11.18.2008

i don't do press, i do narratives.

I've loved narrative for as long as I can remember.  I used to drive my mother crazy because I would read rather than do anything else.  Until I was 22 or so, my only career aspiration was novelist.


Narratives are the most important thing in getting attention, interest, audiences and markets.

I was never the kind of writer who planned everything out.  I developed my characters, a situation, some undefined ideas, and went to it.  Writing was a process of discovery.  I can't do that anymore.

PR isn't just about arranging press coverage.  It's about developing a narrative, and exploring and expanding it through the media.  This is a hell of a lot more complicated, because you need to plan around the unexpected actions of others, the trends that dominate the marketplace, upcoming changes in those trends, the personalities of your stakeholders, the tangents that drive away from the actual narrative, and, of course, the truth (which is essential, immutable and unavoidable).

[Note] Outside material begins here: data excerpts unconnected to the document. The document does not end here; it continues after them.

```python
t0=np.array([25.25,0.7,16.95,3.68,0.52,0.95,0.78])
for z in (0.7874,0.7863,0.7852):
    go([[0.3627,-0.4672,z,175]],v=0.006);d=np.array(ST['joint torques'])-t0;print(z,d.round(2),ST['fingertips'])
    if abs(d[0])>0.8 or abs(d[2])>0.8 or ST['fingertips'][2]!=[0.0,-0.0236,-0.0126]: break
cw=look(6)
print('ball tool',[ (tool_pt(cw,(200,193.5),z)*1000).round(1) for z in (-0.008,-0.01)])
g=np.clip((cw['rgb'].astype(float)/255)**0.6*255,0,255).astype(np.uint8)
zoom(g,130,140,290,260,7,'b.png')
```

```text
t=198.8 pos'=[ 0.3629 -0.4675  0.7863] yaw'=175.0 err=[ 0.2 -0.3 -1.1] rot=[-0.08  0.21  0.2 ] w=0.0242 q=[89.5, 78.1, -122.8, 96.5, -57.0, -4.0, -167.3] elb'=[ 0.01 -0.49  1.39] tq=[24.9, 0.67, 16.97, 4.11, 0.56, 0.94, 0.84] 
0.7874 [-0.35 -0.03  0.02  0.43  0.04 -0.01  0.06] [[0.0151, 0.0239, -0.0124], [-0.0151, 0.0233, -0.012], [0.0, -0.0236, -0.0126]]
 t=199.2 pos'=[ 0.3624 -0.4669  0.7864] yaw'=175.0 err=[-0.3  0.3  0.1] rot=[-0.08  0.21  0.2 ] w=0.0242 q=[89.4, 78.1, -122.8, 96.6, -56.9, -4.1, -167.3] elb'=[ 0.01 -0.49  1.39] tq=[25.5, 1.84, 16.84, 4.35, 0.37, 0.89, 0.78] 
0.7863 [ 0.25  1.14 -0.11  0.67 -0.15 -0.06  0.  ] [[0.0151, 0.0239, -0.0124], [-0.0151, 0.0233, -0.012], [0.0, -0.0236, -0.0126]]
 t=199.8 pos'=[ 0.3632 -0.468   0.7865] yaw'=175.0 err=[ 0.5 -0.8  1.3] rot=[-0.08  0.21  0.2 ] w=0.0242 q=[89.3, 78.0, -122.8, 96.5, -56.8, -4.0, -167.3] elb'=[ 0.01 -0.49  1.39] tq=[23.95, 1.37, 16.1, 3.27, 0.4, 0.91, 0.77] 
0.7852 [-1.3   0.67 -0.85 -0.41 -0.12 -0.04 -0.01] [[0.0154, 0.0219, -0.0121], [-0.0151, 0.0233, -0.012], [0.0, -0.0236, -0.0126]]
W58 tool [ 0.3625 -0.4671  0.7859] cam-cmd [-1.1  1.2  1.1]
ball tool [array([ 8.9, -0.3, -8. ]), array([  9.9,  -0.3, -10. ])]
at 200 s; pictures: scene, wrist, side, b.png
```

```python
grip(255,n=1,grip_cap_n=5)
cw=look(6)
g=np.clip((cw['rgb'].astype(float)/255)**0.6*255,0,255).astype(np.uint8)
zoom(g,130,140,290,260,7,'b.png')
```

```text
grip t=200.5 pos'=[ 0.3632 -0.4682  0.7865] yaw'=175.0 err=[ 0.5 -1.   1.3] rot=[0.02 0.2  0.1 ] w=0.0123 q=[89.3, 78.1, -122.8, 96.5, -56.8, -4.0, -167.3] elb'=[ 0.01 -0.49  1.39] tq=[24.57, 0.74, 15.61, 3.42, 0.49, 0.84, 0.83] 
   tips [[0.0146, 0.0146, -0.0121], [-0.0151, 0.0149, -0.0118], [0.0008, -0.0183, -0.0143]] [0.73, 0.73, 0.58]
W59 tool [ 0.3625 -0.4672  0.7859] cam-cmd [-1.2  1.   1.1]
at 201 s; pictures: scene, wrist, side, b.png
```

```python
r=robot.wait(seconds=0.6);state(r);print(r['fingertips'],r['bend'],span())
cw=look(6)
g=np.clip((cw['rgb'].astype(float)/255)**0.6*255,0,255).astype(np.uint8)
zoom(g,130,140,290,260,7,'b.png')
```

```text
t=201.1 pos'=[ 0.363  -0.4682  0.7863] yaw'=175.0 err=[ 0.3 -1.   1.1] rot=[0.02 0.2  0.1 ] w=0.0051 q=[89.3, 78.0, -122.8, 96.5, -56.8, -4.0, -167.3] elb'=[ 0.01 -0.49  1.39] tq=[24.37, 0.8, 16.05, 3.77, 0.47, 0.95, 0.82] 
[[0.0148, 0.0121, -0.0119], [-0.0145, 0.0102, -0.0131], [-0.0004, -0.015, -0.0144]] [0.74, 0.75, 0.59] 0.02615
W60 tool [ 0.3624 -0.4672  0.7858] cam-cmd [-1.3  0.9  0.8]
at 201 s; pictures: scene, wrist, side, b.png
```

I'm spending a lot of time crafting, developing, and planning the narratives I manage and create now.  It's very rewarding, in a very similar way to how writing fiction was.  If anything, it feels like a particularly complex version of the same, but rooted in truth and the real world.

Because your brand, your narrative, is no longer up to you in the post-internet world.  All you can do is create the set of concepts, framing, ideas and narrative that best defines your product and goals, while planning around the nearly limitless number of things the newly infinite citizen media can do with it.

It would be terrifying if it wasn't so much fun.